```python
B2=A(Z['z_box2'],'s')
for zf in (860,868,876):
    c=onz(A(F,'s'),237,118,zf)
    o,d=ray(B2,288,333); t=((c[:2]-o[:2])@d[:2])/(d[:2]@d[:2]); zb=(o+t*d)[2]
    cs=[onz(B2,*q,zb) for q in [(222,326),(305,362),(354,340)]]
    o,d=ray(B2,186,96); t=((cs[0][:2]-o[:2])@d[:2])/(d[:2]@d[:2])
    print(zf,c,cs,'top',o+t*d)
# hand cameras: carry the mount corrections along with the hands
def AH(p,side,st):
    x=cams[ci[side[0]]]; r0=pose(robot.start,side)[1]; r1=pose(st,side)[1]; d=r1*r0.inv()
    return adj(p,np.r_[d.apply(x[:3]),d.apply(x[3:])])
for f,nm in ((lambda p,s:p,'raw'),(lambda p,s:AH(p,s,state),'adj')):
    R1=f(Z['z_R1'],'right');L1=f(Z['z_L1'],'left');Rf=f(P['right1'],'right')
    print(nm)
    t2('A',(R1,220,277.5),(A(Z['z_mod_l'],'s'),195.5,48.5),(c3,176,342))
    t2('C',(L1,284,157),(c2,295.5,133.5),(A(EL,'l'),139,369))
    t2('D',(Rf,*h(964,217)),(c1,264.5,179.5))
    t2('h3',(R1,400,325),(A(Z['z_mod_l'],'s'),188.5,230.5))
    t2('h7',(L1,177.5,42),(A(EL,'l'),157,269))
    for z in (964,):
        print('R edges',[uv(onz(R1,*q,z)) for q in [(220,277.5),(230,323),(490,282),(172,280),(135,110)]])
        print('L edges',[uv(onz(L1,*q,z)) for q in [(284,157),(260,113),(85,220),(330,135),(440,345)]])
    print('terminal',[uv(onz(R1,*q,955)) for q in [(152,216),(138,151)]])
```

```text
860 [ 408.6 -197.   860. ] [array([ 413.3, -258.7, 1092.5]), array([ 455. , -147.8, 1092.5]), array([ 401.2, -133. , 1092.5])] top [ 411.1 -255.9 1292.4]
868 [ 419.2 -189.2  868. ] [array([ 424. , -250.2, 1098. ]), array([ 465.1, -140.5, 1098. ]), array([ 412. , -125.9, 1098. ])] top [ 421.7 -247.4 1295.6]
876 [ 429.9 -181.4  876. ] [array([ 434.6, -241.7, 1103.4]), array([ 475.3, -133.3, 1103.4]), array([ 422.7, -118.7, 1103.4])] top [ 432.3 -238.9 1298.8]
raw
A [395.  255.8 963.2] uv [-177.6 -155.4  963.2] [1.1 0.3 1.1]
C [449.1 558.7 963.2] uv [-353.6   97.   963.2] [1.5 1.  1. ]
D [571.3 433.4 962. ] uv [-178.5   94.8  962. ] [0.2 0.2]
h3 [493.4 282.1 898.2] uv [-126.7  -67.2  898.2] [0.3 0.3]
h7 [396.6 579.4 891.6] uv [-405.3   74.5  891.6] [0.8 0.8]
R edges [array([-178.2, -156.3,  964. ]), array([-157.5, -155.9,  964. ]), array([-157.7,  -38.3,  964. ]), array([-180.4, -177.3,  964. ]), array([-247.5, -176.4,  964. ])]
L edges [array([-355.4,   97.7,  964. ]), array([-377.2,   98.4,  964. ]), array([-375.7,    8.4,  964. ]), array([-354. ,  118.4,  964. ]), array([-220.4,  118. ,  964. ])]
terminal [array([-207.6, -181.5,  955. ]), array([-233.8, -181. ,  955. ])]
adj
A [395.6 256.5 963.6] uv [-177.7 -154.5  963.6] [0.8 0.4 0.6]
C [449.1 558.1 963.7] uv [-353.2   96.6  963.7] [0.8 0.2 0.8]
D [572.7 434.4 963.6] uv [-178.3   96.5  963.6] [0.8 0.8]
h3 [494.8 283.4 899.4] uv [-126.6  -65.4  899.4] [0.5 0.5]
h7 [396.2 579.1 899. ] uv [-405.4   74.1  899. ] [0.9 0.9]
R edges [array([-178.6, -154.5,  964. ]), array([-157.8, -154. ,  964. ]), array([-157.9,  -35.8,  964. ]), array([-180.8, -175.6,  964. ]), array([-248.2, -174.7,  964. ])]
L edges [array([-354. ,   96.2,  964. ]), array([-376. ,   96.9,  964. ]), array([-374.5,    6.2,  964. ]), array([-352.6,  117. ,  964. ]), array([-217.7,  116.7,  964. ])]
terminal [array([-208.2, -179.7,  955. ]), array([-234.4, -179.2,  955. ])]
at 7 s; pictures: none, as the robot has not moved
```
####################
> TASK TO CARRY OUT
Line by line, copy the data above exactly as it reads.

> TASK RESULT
```python
B2=A(Z['z_box2'],'s')
for zf in (860,868,876):
    c=onz(A(F,'s'),237,118,zf)
    o,d=ray(B2,288,333); t=((c[:2]-o[:2])@d[:2])/(d[:2]@d[:2]); zb=(o+t*d)[2]
    cs=[onz(B2,*q,zb) for q in [(222,326),(305,362),(354,340)]]
    o,d=ray(B2,186,96); t=((cs[0][:2]-o[:2])@d[:2])/(d[:2]@d[:2])
    print(zf,c,cs,'top',o+t*d)
# hand cameras: carry the mount corrections along with the hands
def AH(p,side,st):
    x=cams[ci[side[0]]]; r0=pose(robot.start,side)[1]; r1=pose(st,side)[1]; d=r1*r0.inv()
    return adj(p,np.r_[d.apply(x[:3]),d.apply(x[3:])])
for f,nm in ((lambda p,s:p,'raw'),(lambda p,s:AH(p,s,state),'adj')):
    R1=f(Z['z_R1'],'right');L1=f(Z['z_L1'],'left');Rf=f(P['right1'],'right')
    print(nm)
    t2('A',(R1,220,277.5),(A(Z['z_mod_l'],'s'),195.5,48.5),(c3,176,342))
    t2('C',(L1,284,157),(c2,295.5,133.5),(A(EL,'l'),139,369))
    t2('D',(Rf,*h(964,217)),(c1,264.5,179.5))
    t2('h3',(R1,400,325),(A(Z['z_mod_l'],'s'),188.5,230.5))
    t2('h7',(L1,177.5,42),(A(EL,'l'),157,269))
    for z in (964,):
        print('R edges',[uv(onz(R1,*q,z)) for q in [(220,277.5),(230,323),(490,282),(172,280),(135,110)]])
        print('L edges',[uv(onz(L1,*q,z)) for q in [(284,157),(260,113),(85,220),(330,135),(440,345)]])
    print('terminal',[uv(onz(R1,*q,955)) for q in [(152,216),(138,151)]])
```

```text
860 [ 408.6 -197.   860. ] [array([ 413.3, -258.7, 1092.5]), array([ 455. , -147.8, 1092.5]), array([ 401.2, -133. , 1092.5])] top [ 411.1 -255.9 1292.4]
868 [ 419.2 -189.2  868. ] [array([ 424. , -250.2, 1098. ]), array([ 465.1, -140.5, 1098. ]), array([ 412. , -125.9, 1098. ])] top [ 421.7 -247.4 1295.6]
876 [ 429.9 -181.4  876. ] [array([ 434.6, -241.7, 1103.4]), array([ 475.3, -133.3, 1103.4]), array([ 422.7, -118.7, 1103.4])] top [ 432.3 -238.9 1298.8]
raw
A [395.  255.8 963.2] uv [-177.6 -155.4  963.2] [1.1 0.3 1.1]
C [449.1 558.7 963.2] uv [-353.6   97.   963.2] [1.5 1.  1. ]
D [571.3 433.4 962. ] uv [-178.5   94.8  962. ] [0.2 0.2]
h3 [493.4 282.1 898.2] uv [-126.7  -67.2  898.2] [0.3 0.3]
h7 [396.6 579.4 891.6] uv [-405.3   74.5  891.6] [0.8 0.8]
R edges [array([-178.2, -156.3,  964. ]), array([-157.5, -155.9,  964. ]), array([-157.7,  -38.3,  964. ]), array([-180.4, -177.3,  964. ]), array([-247.5, -176.4,  964. ])]
L edges [array([-355.4,   97.7,  964. ]), array([-377.2,   98.4,  964. ]), array([-375.7,    8.4,  964. ]), array([-354. ,  118.4,  964. ]), array([-220.4,  118. ,  964. ])]
terminal [array([-207.6, -181.5,  955. ]), array([-233.8, -181. ,  955. ])]
adj
A [395.6 256.5 963.6] uv [-177.7 -154.5  963.6] [0.8 0.4 0.6]
C [449.1 558.1 963.7] uv [-353.2   96.6  963.7] [0.8 0.2 0.8]
D [572.7 434.4 963.6] uv [-178.3   96.5  963.6] [0.8 0.8]
h3 [494.8 283.4 899.4] uv [-126.6  -65.4  899.4] [0.5 0.5]
h7 [396.2 579.1 899. ] uv [-405.4   74.1  899. ] [0.9 0.9]
R edges [array([-178.6, -154.5,  964. ]), array([-157.8, -154. ,  964. ]), array([-157.9,  -35.8,  964. ]), array([-180.8, -175.6,  964. ]), array([-248.2, -174.7,  964. ])]
L edges [array([-354. ,   96.2,  964. ]), array([-376. ,   96.9,  964. ]), array([-374.5,    6.2,  964. ]), array([-352.6,  117. ,  964. ]), array([-217.7,  116.7,  964. ])]
terminal [array([-208.2, -179.7,  955. ]), array([-234.4, -179.2,  955. ])]
at 7 s; pictures: none, as the robot has not moved
```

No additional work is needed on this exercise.